The suggestion that Bernie's views have become more regressive since 1988 seems far-fetched. The inclusive, forward-thinking persona he has consistently presented to the public for 40+ years doesn't line up with this supposed private view. Then again, the idea that Warren would simply lie about Sanders' comments seems equally unlikely. Who you believe seems to depend largely on who you prefer, and the two camps seem to be moving further from each other as the Iowa Caucuses close in. On one side, Bernie Sanders is a sexist; on the other, Elizabeth Warren is a liar.

Without a recording or a transcript of the conversation, it doesn't seem quite justified to land in either of those camps. Without third-party witnesses, the basic facts of who did and who said what can quickly dissolve. The message that was intended and the message that was received crystallize in each person's mind to the point that they become irreconcilable. Perhaps Bernie did think that a progressive man was better poised than a progressive woman to counter Donald Trump's brand of populism in the 2020 election. Maybe his way of saying so was so clumsy that Warren took it as a broad statement about the viability (or lack of viability) of female candidates, and she recounted it as such to people close to her. Short of calling either of them a liar or worse, that is the best I can muster—a version of events that I prefer to believe in order to maintain my respect for both of these candidates.

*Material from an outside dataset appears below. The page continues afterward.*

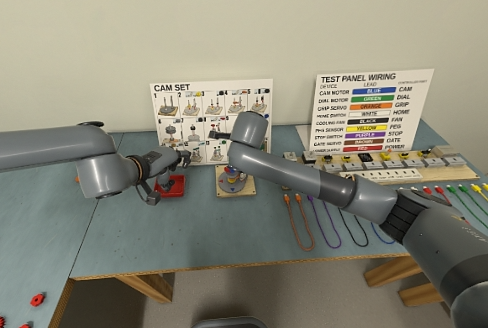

Supporters from both sides will no doubt find this middle-ground unsatisfactory. The rift feels real right now, and it's starting to seem like each side is trying to undermine the chances of the other. But while only one candidate can win the nomination in the end, their support draws too much from the same pool of voters to allow this rift to remain. Already Bernie supporters who also donated to Warren are turning against her with the hashtag #RefundWarren. But the sad truth is that neither can win in the general election without support from the other's ardent fans. And who really stands to benefit from continued fighting? The center and the far-right. It can only help Joe Biden and Donald Trump. And Donald Trump seems to know it...

If Sanders and Warren can't each count on the other's supporters to get behind them as the primaries shake out, then Biden will likely hold onto his narrow lead. And if one of them does manage to get the nomination with this acrimony still hanging in the air between them, no amount of campaigning for one another is going to muster the sort of passion that we can count on to overwhelm Donald Trump in the general. 2016 should have taught us that much.

This feud needs to end now. Warren and Sanders need each other, and our country needs them. They are the only candidates taking America's economic divide seriously, and the only candidates willing to tackle climate change with the resolve and transformative action it requires. If Donald Trump gets reelected, he will continue to make both of these problems far worse, destroying hope for economic justice and a sustainable future. If Joe Biden is our next president, then we will go back to enacting middling, inadequate reforms—one step forward for every two steps back.

Hillary 2016Hillary supporters as 2016 election results came inGetty Images

Warren and Sanders, united, represent our only real hope. Of course, they each believe that they are best suited to the job. They wouldn't be running otherwise. But if either of them is going to win, they need to come together, reaffirm progressive unity with one voice—acknowledging the differing accounts of events and decrying sexist limitations. Either of them can win this election, but neither can do it alone.